The house stood somewhat isolated and well back on the tundra, so that any one approaching it by the planking had an unobstructed view of the premises. Escape was impossible, for the back door led out into the ankle-deep puddles of the open prairie; and it was now apparent that a sixth man had made a circuit and was approaching from the rear.

“My God! They'll search the place,” said Dextry, and the men looked grimly in each other's faces.

Then in a flash Glenister stripped back the blankets and seized the “pokes,” leaping into the back room. In another instant he returned with them and faced desperately the candid bareness of the little room that they lived and slept in. Nothing could be hidden; it was folly to think of it. There was a loft overhead, he remembered, hopefully, then realized that the pursuers would search there first of all.

“I told you he was a hard fighter,” said Dextry, as the quick footsteps grew louder. “He ain't no fool, neither. 'Stead of our bein' caught in the mountains, I reckon we'll shoot it out here. We should have cached that gold somewhere.”

“IN AN INSTANT THE FOUR SACKS WERE DROPPED SOFTLY INTO THE FEATHERY BOTTOM”

He spun the cylinder of his blackened Colt, while his face grew hard and vulture-like.

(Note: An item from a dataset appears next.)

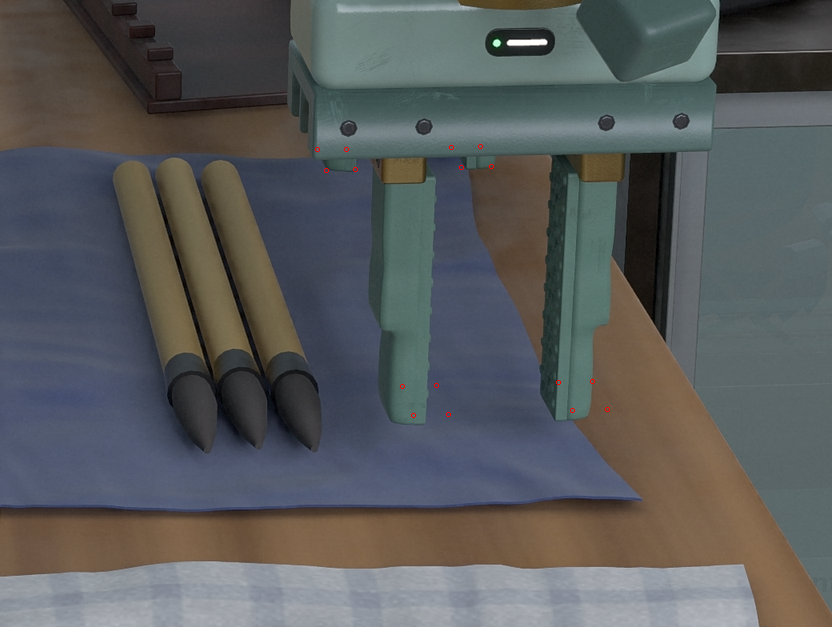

Meanwhile, Cherry Malotte watched the hunted look in Glenister's face grow wilder and then stiffen into the stubbornness of a man at bay. The posse was at the door now, knocking. The three inside stood rigid and strained. Then Glenister tossed his burden on the bed.

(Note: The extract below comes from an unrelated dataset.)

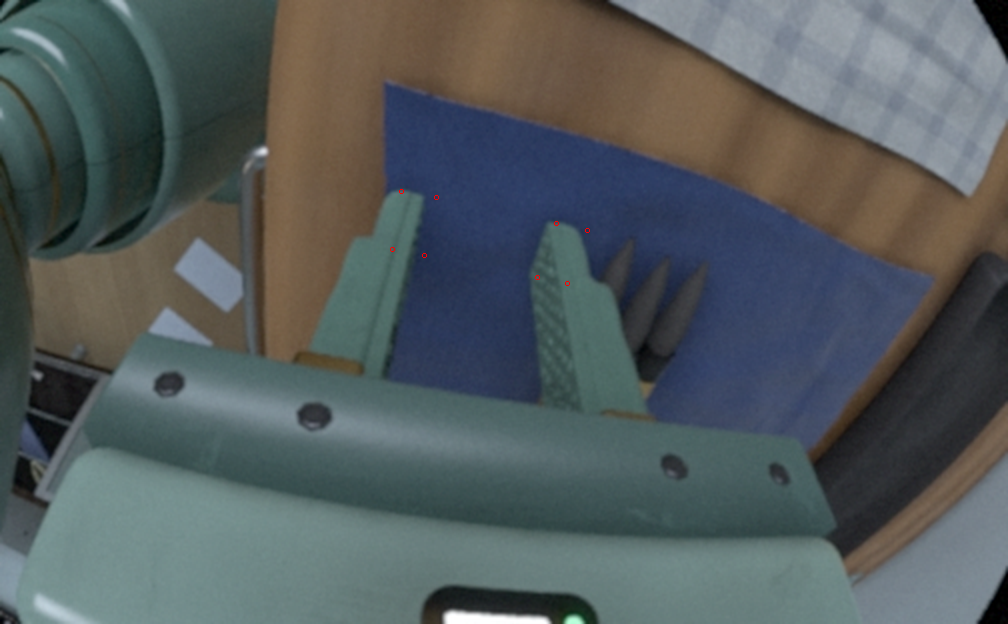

“Go into the back room, Cherry; there's going to be trouble”

“Who's there?” inquired Dextry through the door, to gain time. Suddenly, without a word, the girl glided to the hot-blast heater, now cold and empty, which stood in a corner of the room. These stoves, used widely in the North, are vertical iron cylinders into which coal is poured from above. She lifted the lid and peered in to find it a quarter full of dead ashes, then turned with shining eyes and parted lips to Glenister. He caught the hint, and in an instant the four sacks were dropped softly into the feathery bottom and the ashes raked over. The daring manœuvre was almost as quick as the flash of woman's wit that prompted it, and was carried through while the answer to Dextry's question was still unspoken.

Then Glenister opened the door carelessly and admitted the group of men.

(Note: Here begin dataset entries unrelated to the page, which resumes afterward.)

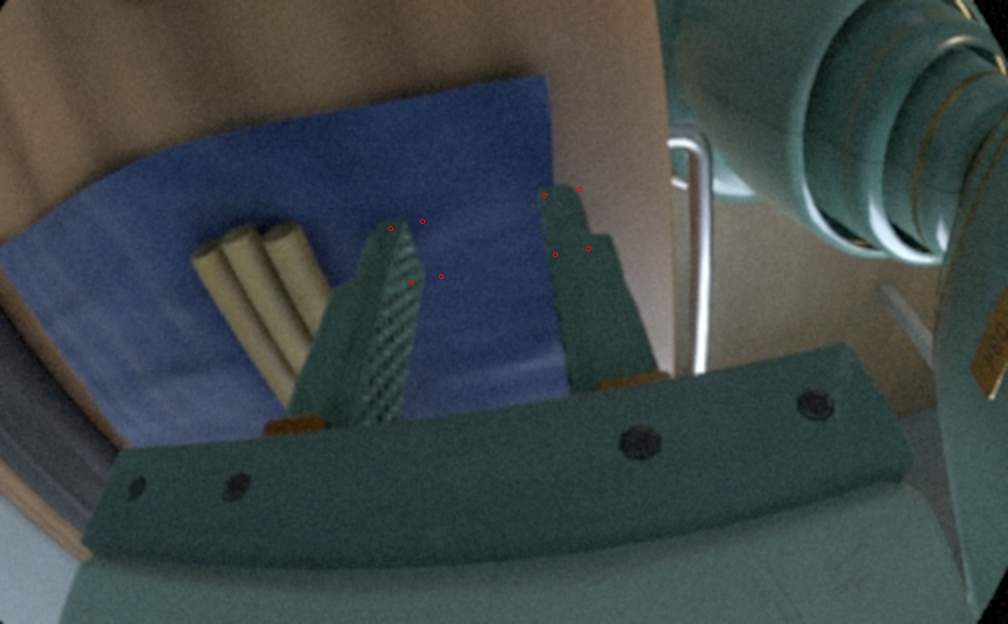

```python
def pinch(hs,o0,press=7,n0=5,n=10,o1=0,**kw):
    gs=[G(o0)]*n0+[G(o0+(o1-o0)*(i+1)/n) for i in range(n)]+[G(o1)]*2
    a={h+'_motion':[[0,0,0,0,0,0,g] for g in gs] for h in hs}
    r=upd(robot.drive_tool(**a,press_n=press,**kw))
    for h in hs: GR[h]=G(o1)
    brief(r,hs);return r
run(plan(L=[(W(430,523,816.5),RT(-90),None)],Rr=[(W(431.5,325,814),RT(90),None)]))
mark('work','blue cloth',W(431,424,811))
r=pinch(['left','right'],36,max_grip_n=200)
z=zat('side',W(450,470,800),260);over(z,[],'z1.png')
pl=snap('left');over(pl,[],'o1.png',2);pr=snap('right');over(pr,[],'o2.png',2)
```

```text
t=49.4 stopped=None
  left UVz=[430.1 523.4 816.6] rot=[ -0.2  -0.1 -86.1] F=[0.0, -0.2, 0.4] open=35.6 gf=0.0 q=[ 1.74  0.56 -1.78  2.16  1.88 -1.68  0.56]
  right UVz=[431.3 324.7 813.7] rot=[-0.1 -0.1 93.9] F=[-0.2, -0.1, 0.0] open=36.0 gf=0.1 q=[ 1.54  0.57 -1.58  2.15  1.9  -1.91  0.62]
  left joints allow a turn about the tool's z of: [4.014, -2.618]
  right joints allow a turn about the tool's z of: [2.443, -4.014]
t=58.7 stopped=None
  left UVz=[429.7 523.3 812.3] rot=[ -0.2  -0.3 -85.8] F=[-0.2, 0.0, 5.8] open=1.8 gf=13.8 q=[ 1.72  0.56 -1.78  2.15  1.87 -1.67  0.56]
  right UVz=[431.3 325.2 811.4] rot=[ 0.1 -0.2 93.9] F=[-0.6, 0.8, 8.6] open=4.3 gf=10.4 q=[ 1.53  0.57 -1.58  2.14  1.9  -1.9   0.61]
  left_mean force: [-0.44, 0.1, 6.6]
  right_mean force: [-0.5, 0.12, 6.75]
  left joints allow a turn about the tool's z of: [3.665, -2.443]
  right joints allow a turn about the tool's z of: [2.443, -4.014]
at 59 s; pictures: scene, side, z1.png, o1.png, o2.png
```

“We've got a search-warrant to look through your house,” said Voorhees.

“What are you looking for?”

“Gold-dust from Anvil Creek.”

“All right—search away”

They rapidly scoured the premises, covering every inch, paying no heed to the girl, who watched them with indifferent eyes, nor to the old man, who glared at their every movement. Glenister was carelessly sarcastic, although he kept his right arm free, while beneath his
sang-froid
was a thoroughly trained alertness.

McNamara directed the search with a manner wholly lacking in his former mock courtesy. It was as though he had been soured by the gall of defeat. The mask had fallen off now, and his character showed—insistent, overbearing, cruel. Towards the partners he preserved a contemptuous silence.